A Florida surgeon facing criminal charges after allegedly removing a patient’s liver instead of his spleen has expressed deep remorse, stating he is “forever traumatized” by the incident. Dr. Thomas Shaknovsky, 44, provided his first detailed account of the fatal operation in a November deposition recently obtained by NBC News.
Details of the Botched Surgery
The surgery, which resulted in the death of 70-year-old William Bryan, occurred at a hospital in Walton County. In April, a grand jury in Tallahassee indicted Shaknovsky on a charge of manslaughter. During the deposition, Shaknovsky described the event as an “incredibly unfortunate event that I regret deeply,” adding, “I’m forever traumatized by it and hurt by it.” He acknowledged that wrong-site surgeries can occur “during difficult circumstances.”
According to the deposition, after removing Bryan’s liver, Shaknovsky instructed a nurse to label the organ as a “spleen” and identified it as such in postoperative notes. He later claimed he had been “mentally compromised” at the time, stating he was “devastated, demoralized, crying over his passing, felt that I failed him.”
Legal and Medical Allegations
A lawsuit filed by Bryan’s widow, Beverly Bryan, accuses Shaknovsky of medical malpractice. The suit alleges that he “wrongfully omitted any reference to Mr. Bryan’s liver being removed in order to ‘cover up’ his gross negligence/recklessness and to hopefully avoid the embarrassment due to such derelict care,” as reported by NBC. In April, the Walton County Sheriff’s Office stated that Shaknovsky’s actions caused “catastrophic blood loss and the patient’s death on the operating table.”
Shaknovsky’s deposition testimony described the chaos in the operating room after Bryan began bleeding extensively, leading to cardiac arrest.
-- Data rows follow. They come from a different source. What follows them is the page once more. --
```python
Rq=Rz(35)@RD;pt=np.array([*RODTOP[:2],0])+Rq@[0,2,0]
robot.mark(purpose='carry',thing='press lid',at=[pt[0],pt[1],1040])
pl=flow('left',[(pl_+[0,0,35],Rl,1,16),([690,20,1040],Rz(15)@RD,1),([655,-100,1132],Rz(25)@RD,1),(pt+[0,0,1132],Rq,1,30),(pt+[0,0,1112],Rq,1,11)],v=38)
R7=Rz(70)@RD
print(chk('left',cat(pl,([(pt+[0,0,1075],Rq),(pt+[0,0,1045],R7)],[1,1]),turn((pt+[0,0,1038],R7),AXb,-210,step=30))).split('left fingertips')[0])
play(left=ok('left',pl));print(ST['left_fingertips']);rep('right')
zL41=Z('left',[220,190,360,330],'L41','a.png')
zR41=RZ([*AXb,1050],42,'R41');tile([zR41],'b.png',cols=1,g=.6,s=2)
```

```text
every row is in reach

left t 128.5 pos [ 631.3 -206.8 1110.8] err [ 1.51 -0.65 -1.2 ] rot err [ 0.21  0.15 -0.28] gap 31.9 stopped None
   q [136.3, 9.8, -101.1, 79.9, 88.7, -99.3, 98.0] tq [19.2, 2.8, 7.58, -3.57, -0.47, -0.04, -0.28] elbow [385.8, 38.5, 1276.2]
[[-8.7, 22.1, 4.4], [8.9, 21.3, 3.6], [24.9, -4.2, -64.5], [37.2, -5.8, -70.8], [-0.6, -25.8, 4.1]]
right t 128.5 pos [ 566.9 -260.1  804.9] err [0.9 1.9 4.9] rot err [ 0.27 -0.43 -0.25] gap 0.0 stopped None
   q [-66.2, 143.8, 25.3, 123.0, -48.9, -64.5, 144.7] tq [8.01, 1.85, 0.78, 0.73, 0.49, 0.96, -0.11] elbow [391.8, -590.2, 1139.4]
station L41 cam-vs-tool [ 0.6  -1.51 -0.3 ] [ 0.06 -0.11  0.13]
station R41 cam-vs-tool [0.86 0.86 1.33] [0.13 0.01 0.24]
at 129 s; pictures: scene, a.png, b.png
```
Medical staff performed chest compressions as Shaknovsky attempted to locate the source of bleeding. “I couldn’t tell the difference because I was so upset,” he said, referring to the organ he mistakenly removed. He likened the situation to “an overflown sink that’s clogged up, and I am looking for a fork at the bottom, trying to feel and find the bleed, and I was not able to do so.” After 20 minutes of struggling to save Bryan’s life, the wrong-site event occurred. “It’s a devastating thing, which I will have to live with the rest of my life,” Shaknovsky said. “I think about it every single day.”
Following the unsuccessful resuscitation attempt, Shaknovsky went to the hospital’s medical library. “I went there to cry because I was devastated,” he explained. “I didn’t want the staff to see me like that.”
Discrepancies in Organ Size
Despite a spleen typically being much smaller than a liver, Shaknovsky claimed he believed Bryan’s spleen was “double the size of what is normal” due to a mass. However, Beverly Bryan’s lawsuit states that a medical examiner informed her that her husband’s spleen was anatomically “nearly normal,” according to NBC.
If convicted, Shaknovsky faces up to 15 years in prison and a fine of up to $10,000.